厚生労働省の「出産なび」では、全国の出産施設の費用やサービスを調べることができます。
今日できること
出産費用が不安な時は、まず小さく確認してみましょう。
今日できることは、
・出産予定の施設の費用ページを見る
・出産育児一時金について確認する
・パートナーと「自己負担はいくらまでなら安心か」話す
・候補の産院や助産院を2〜3か所比較する
・産後1ヶ月の生活費もざっくり書き出す
ことです。
全部を一気に決めなくても大丈夫です。
まずは「知らないから不安」を少し減らすことから始めてみてください。
まとめ
出産費用は、地域や施設、分娩方法によって大きく変わります。
平均だけを見ると50万円前後から50万円台前半がひとつの目安になりますが、実際の自己負担は、出産育児一時金や個室代、追加費用によって変わります。

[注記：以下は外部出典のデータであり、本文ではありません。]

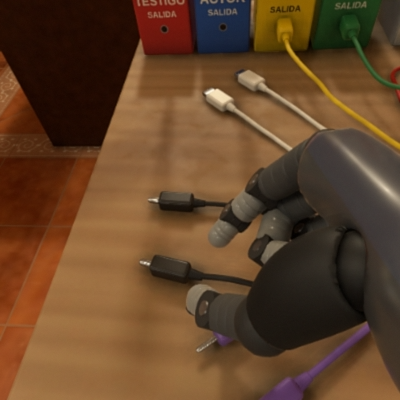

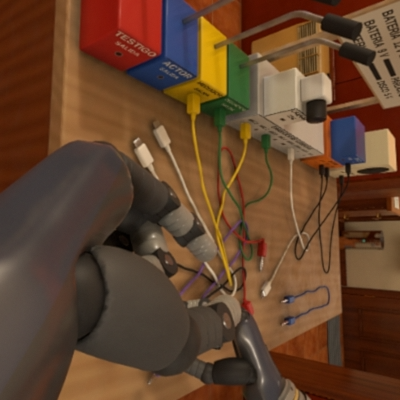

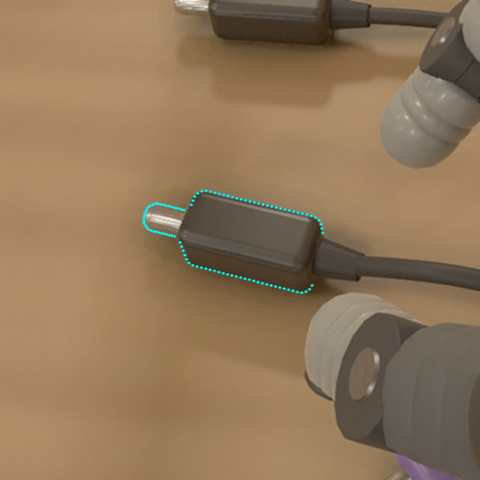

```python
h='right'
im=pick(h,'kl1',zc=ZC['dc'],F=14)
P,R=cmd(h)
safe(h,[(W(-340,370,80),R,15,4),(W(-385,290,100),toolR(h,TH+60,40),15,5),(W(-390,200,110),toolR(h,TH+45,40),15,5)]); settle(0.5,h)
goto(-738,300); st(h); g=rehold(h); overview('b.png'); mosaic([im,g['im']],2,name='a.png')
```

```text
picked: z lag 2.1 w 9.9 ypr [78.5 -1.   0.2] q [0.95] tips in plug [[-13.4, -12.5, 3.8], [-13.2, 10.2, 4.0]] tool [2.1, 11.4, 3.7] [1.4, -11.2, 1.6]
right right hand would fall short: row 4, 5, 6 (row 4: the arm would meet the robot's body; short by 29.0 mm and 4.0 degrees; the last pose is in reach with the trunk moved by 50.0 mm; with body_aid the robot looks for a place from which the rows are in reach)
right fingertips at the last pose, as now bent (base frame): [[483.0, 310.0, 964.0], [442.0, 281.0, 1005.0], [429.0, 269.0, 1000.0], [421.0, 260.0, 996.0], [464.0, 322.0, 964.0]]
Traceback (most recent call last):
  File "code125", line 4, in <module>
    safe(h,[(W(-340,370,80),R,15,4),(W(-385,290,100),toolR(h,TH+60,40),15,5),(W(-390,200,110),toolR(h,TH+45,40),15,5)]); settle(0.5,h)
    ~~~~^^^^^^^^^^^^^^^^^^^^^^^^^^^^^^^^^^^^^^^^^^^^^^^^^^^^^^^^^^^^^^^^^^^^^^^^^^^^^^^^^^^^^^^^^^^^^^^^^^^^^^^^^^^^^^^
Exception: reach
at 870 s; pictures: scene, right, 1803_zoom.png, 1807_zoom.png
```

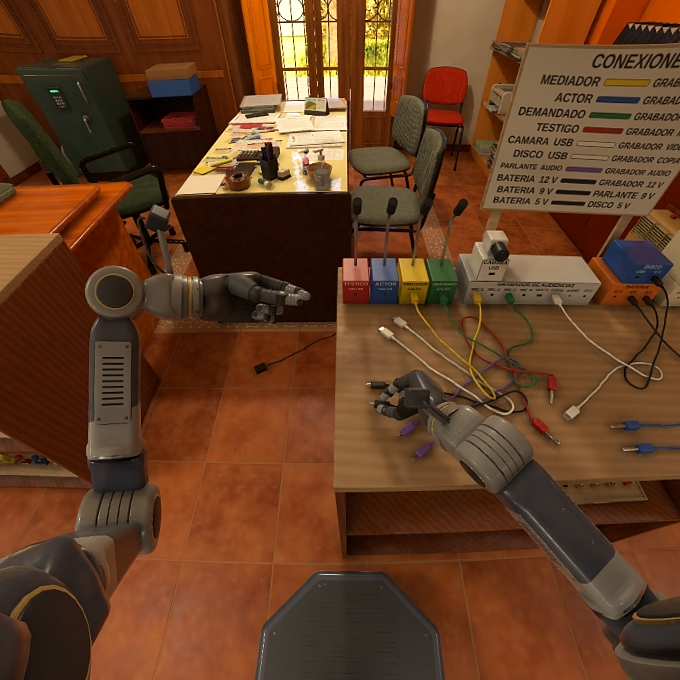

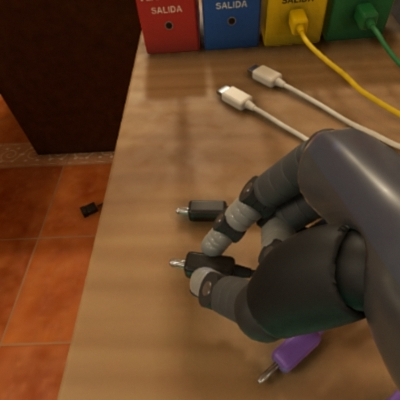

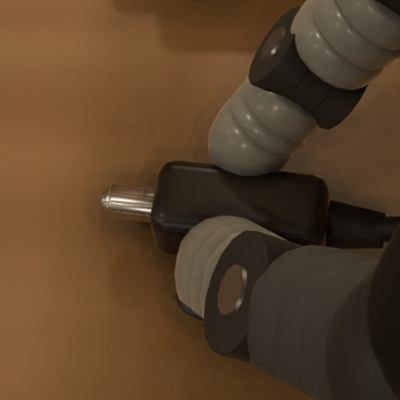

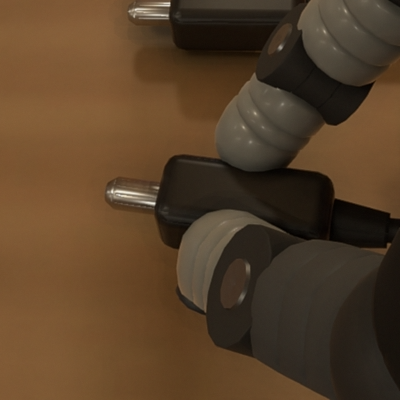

大切なのは、「高いか安いか」だけで決めないことです。
どこで産むと安心できるのか。
誰に見守ってほしいのか。
産後をどう過ごしたいのか。
家族としてどこまで準備できるのか。
出産費用を考えることは、自分たちのお産と暮らしを考えることでもあります。
バースコンパスでは、妊娠・出産を経験したママたちが、それぞれの体験をもとに、現実に寄り添った情報を届けています。
「これでいいのかな?」と迷った時は、ひとりで抱え込まず、あなたの家族に合う形を一緒に見つけていきましょう。